Retirement? Mosse’s too in love with race-riding

Gerald Mosse has designs on being a racehorse trainer but he’s not ready to join the jockey retirement crowd just yet.

Gerald Mosse is not ready to call time on his illustrious riding career. (Photo by Alan Crowhurst/Getty Images)

David Morgan

Chief Journalist


Retiring jockeys was a theme at the Saudi Cup meeting in Riyadh last weekend but one veteran who is not in any hurry to hang up his race-riding boots for a final time is Gerald Mosse.

The Frenchman will not follow Yuichi Fukunaga into retirement any time soon, he hopes, nor does he wish to outline a retirement plan à la Frankie Dettori or Joao Moreira, even though he does have ambitions to become a trainer.

Mosse has in fact bought stables in an ideal spot from which to launch that second career, but for now he is enjoying the continuation of his race-riding career into his 57th year, and perhaps beyond.

“I will keep riding for this full season, based in France,” he told Asian Racing Report after an unplaced ride on the Bahraini raider Byline in the G3 Neom Turf Cup at King Abdulaziz Racecourse on Sunday.

“Everything is fine, I feel good and I have support from Mr (Mikel) Delzangles and a couple of big stables, so I’m very pleased about that. We’ll see how things are at the end of the season.

“I’ve bought a stable and I’m preparing for a second career but that’s not now.”

The property is Le Manoir du Sanglier, built early last century and once owned by the trainer William Head, the father of Alec Head and grandfather of Freddy Head and Criquette Head-Maarek, all top trainers in their time, and great-grandfather of current trainer Christopher Head.

“It’s at Chantilly, near the track; it’s a beautiful spot.
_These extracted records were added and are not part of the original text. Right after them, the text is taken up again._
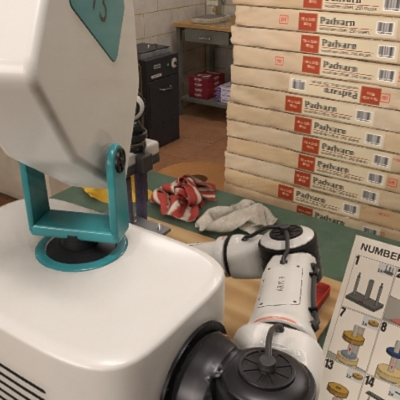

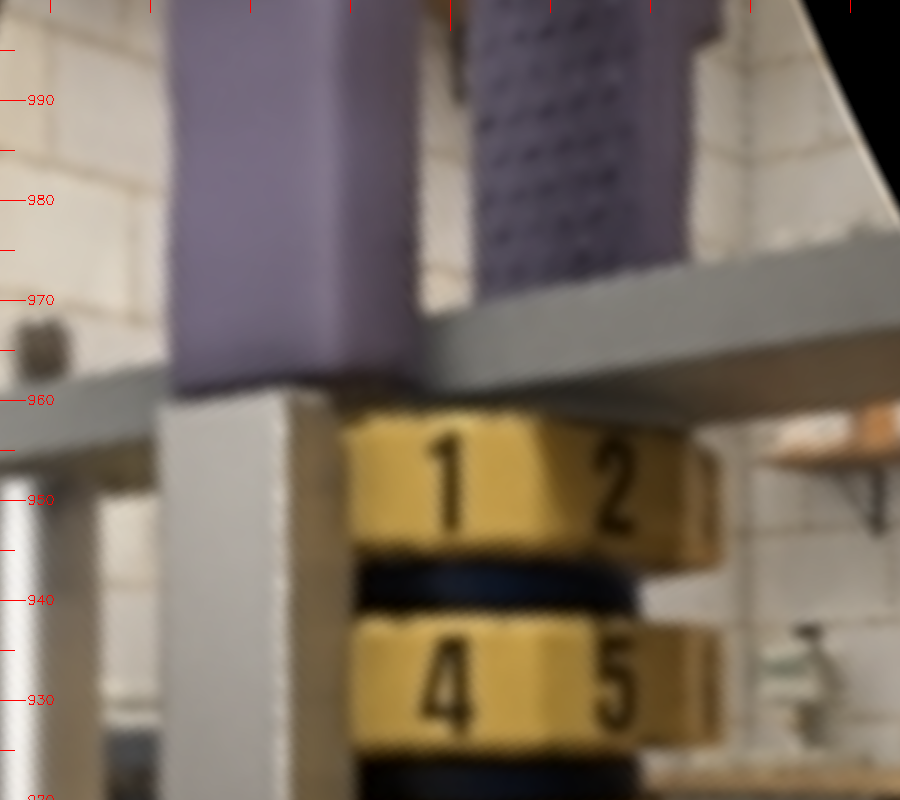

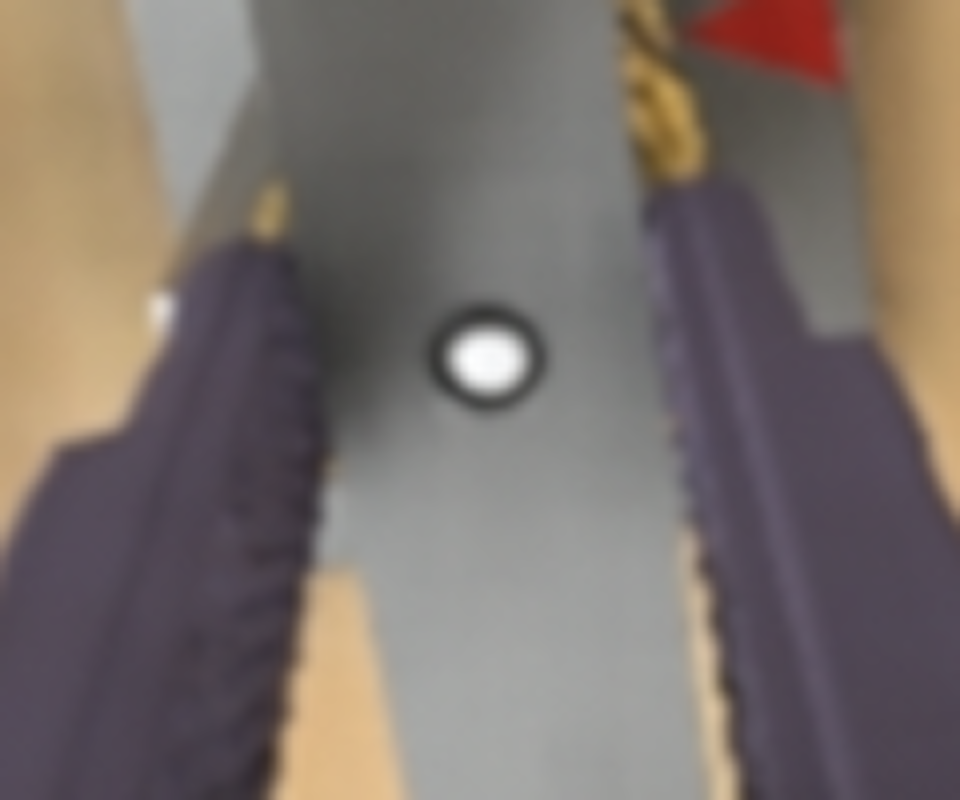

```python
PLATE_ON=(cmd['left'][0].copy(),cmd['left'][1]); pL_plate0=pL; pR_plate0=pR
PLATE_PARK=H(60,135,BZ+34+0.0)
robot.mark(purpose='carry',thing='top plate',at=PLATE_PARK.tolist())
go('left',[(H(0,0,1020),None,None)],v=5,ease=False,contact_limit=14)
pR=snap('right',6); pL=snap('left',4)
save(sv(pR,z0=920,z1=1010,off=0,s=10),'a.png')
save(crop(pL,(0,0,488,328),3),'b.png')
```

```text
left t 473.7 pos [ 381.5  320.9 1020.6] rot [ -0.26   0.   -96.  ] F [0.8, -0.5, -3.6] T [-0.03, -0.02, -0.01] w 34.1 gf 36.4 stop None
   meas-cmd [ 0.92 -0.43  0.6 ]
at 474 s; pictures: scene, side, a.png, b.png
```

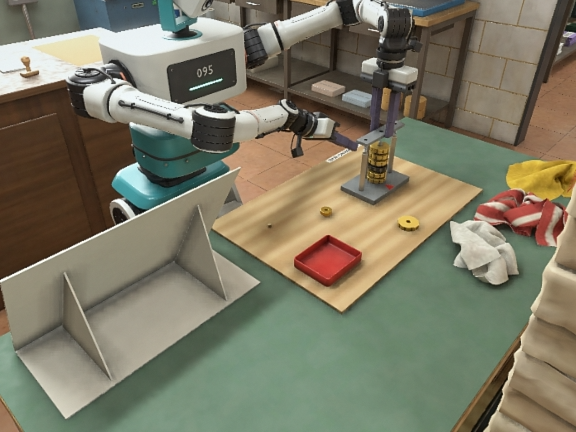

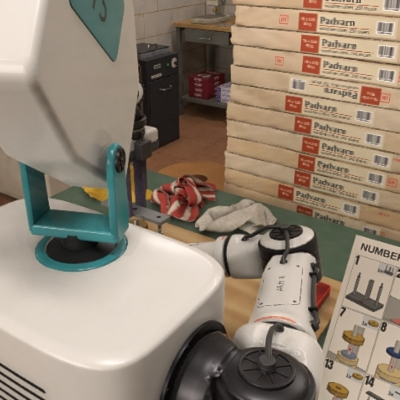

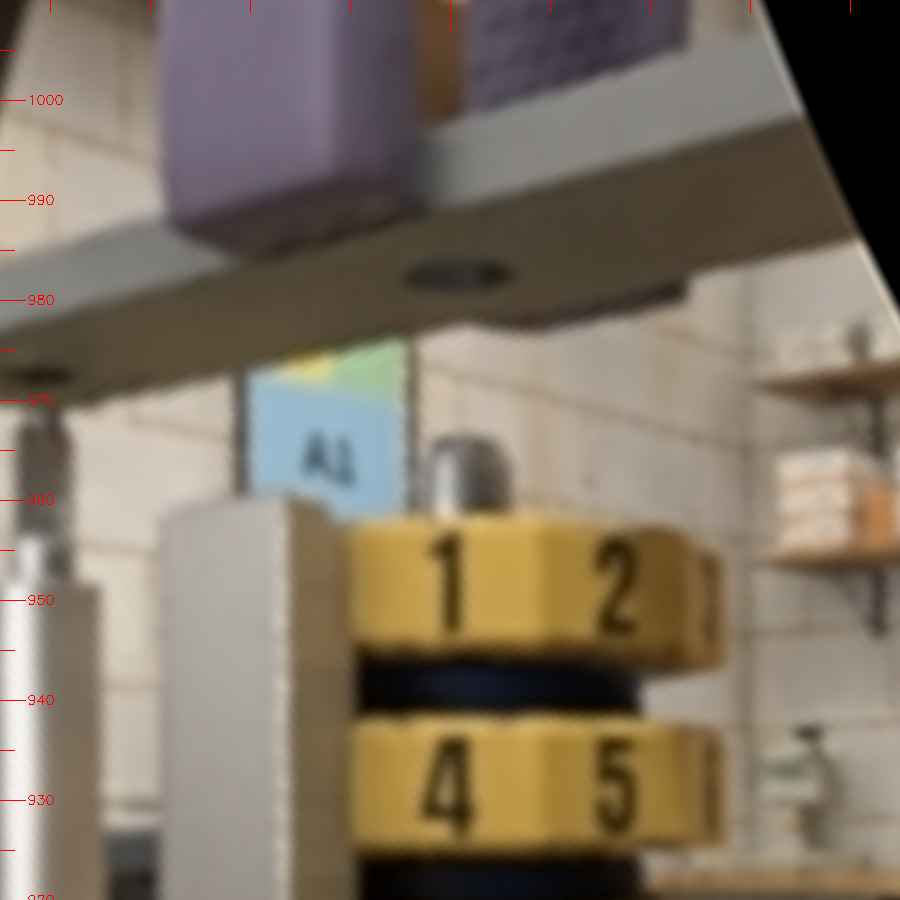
Willie Head, he built the place, I believe,” Mosse said.

“It’s a beautiful house, 40 boxes, the family is happy, it’s right next to the school so it’s a really comfortable place to be, even for the gallops as well, so as a jockey it’s a convenient spot.”

Mosse is one of the most decorated jockeys in Hong Kong history, having won the Derby there three times, as well as each of the four Group 1 Hong Kong International Races two times apiece among a slew of major triumphs. His big-race haul globally includes the Melbourne Cup, the Prix de l’Arc de Triomphe and each of the French Classics multiple times.


Gerald Mosse celebrates his Melbourne Cup win on Americain in 2010. (Photo by Robert Prezioso/Getty Images)

Elegant Fashion and Gerald Mosse winning the 2004 Chairman's Trophy at Sha Tin. (Photo by Kenneth Chan/South China Morning Post via Getty Images)

“I’m always happy to ride anyway, it’s not my job, it’s my hobby, so why should I not keep my hobby if my mind is right and my body is physically able to carry on?” he said.

“Right now, I am doing the renovations to the property and when everything is set up we will figure out what to do. So, I will ride this year for sure and then look at it and find out if I will continue to ride after that. If it’s possible, I will carry on.”